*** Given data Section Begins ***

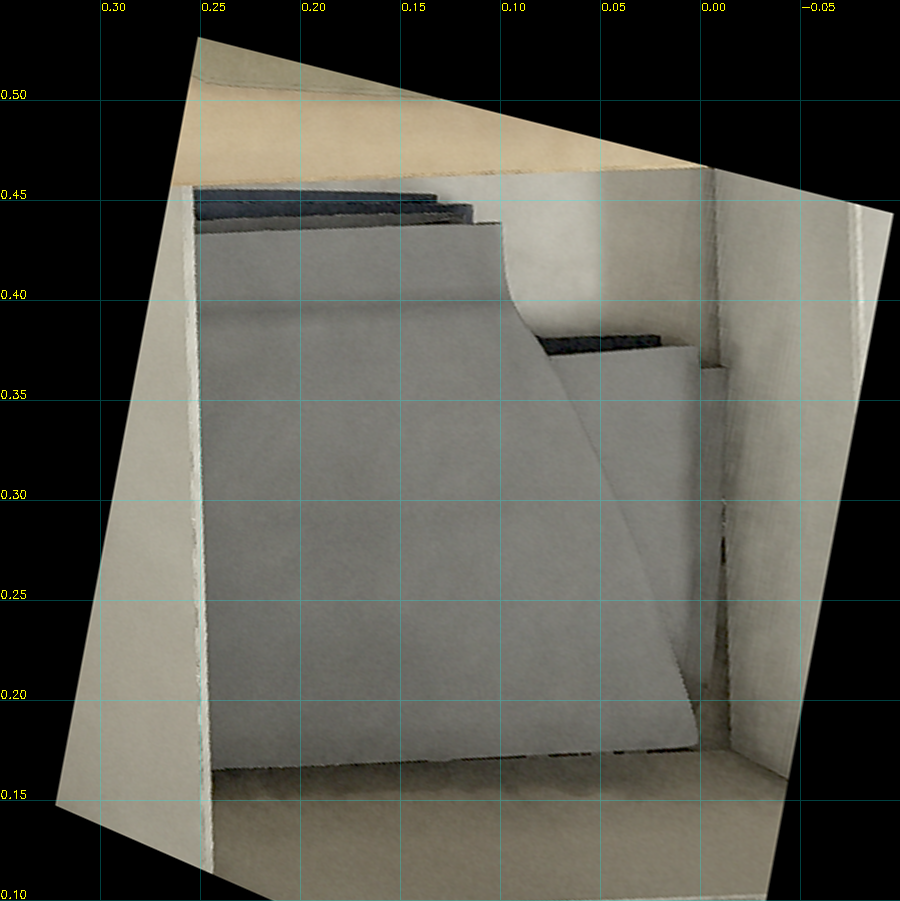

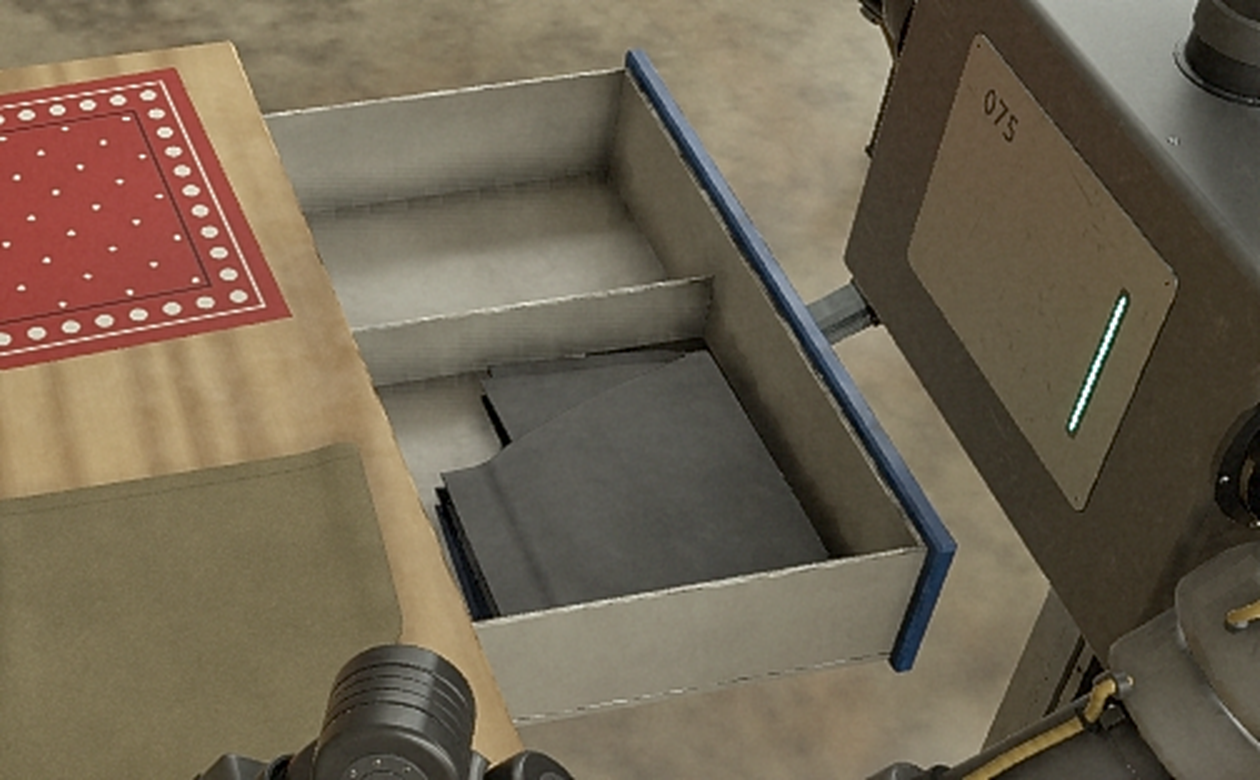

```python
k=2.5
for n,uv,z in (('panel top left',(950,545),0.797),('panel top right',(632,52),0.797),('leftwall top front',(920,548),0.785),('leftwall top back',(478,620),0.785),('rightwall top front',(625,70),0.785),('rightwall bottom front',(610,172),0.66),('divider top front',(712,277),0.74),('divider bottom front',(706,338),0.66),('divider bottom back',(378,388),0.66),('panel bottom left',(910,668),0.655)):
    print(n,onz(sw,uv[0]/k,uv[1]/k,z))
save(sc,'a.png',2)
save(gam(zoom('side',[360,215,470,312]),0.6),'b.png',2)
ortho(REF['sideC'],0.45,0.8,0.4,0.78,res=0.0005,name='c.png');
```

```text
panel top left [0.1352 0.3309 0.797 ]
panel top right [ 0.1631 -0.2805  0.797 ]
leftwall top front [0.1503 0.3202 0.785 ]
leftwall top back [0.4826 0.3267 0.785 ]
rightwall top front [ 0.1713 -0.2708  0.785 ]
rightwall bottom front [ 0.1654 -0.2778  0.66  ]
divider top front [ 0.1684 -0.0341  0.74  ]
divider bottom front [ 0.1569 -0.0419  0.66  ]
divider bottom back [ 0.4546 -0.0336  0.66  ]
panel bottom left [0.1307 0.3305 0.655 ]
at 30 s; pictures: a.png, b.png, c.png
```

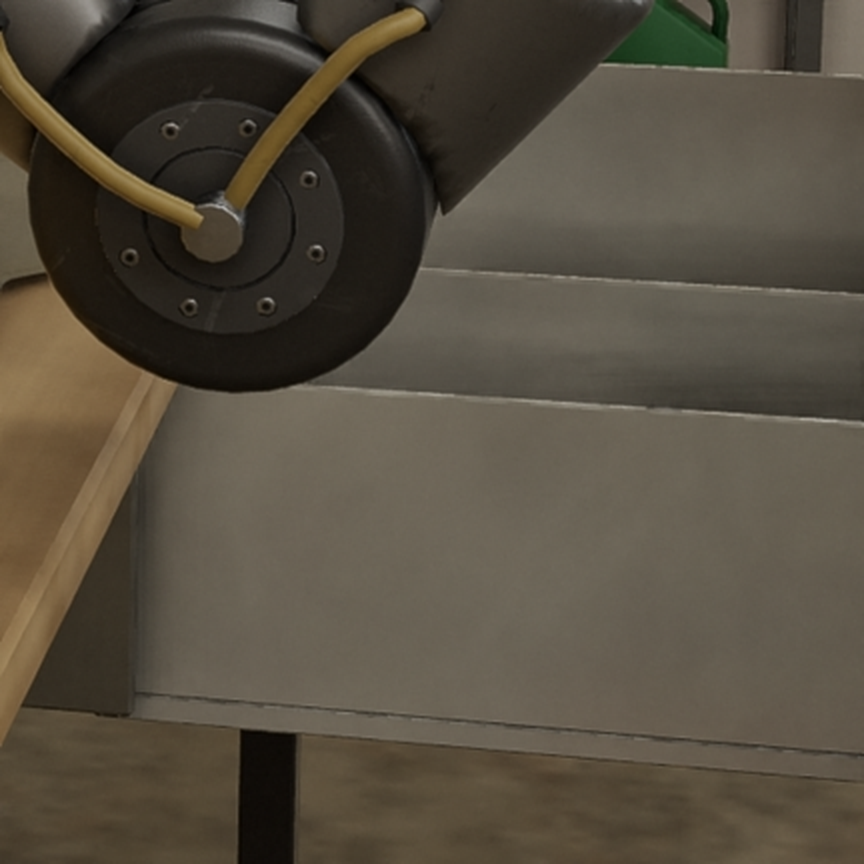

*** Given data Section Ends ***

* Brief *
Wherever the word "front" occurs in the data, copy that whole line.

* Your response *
for n,uv,z in (('panel top left',(950,545),0.797),('panel top right',(632,52),0.797),('leftwall top front',(920,548),0.785),('leftwall top back',(478,620),0.785),('rightwall top front',(625,70),0.785),('rightwall bottom front',(610,172),0.66),('divider top front',(712,277),0.74),('divider bottom front',(706,338),0.66),('divider bottom back',(378,388),0.66),('panel bottom left',(910,668),0.655)):
leftwall top front [0.1503 0.3202 0.785 ]
rightwall top front [ 0.1713 -0.2708  0.785 ]
rightwall bottom front [ 0.1654 -0.2778  0.66  ]
divider top front [ 0.1684 -0.0341  0.74  ]
divider bottom front [ 0.1569 -0.0419  0.66  ]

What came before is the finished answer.